日本大百科全書(ニッポニカ) 「わらしべ長者」の意味・わかりやすい解説
わらしべ長者
わらしべちょうじゃ
昔話。思いがけない交換によって利益を得ることを主題にした致富譚(ちふたん)の一つ。兄が遺産を相続し、弟はわらしべ(藁(わら)の茎)3本をもらう。弟は旅に出て、下駄(げた)の緒を切って困っている女に藁をやり、三年味噌(みそ)をもらう。刀鍛冶(かじ)が刀をつくるのに必要だというので、三年味噌をやり刀をもらう。その刀でオオカミを防ぐ。それを見ていた男に雇われ、のちに長者になる。沖縄県では、琉球(りゅうきゅう)の第四王統を開いた尚巴志(しょうはし)の生い立ちの物語になっている。
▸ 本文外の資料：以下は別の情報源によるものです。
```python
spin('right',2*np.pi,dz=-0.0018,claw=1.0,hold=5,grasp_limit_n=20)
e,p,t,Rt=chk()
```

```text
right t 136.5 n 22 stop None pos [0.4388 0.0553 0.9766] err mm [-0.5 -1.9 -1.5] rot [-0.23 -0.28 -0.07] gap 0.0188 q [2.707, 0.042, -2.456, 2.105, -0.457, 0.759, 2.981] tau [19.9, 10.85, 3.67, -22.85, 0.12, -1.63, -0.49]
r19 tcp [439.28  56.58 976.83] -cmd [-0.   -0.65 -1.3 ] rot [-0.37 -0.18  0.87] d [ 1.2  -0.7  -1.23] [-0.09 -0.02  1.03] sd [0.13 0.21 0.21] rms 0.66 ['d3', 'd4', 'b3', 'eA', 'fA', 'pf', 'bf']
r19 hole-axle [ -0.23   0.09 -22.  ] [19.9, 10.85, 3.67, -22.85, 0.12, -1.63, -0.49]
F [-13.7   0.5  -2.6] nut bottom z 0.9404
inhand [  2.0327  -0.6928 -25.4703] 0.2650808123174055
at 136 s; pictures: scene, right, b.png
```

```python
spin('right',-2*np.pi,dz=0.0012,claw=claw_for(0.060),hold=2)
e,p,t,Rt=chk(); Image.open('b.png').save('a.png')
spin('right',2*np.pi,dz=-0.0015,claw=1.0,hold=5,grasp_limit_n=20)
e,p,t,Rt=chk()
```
平安後期の『今昔物語集』には、長谷観音(はせかんのん)の利生(りしょう)譚としてみえている。最初に手に入ったものをたいせつにせよという仏の告げに従い、つまずいたとき手につかんだ藁に、飛んできたアブをとらえてくくり付け、それからミカン、布、馬、田と交換して富む話である。同じ話は『宇治拾遺(しゅうい)物語』『古本説話集』にも記されている。おそらく寺僧の説経の素材に用いられたものであろう。無住(むじゅう)法師の『雑談(ぞうたん)集』では、また別の長谷観音の物語になっている。朝鮮には、日本のように、善意の交換で富む型のほか、預けておいたものがなくなった代償として、もっと高価なものを得る型の類話もある。この型の例は、インドネシア、ミャンマー(ビルマ)のシャン人、インドから西アジアを経てヨーロッパに広く分布しているが、インドのサンスクリット文学の『カター・サリット・サーガラ』は交換型の例である。朝鮮、日本へは仏教文学を介して広まったものであろう。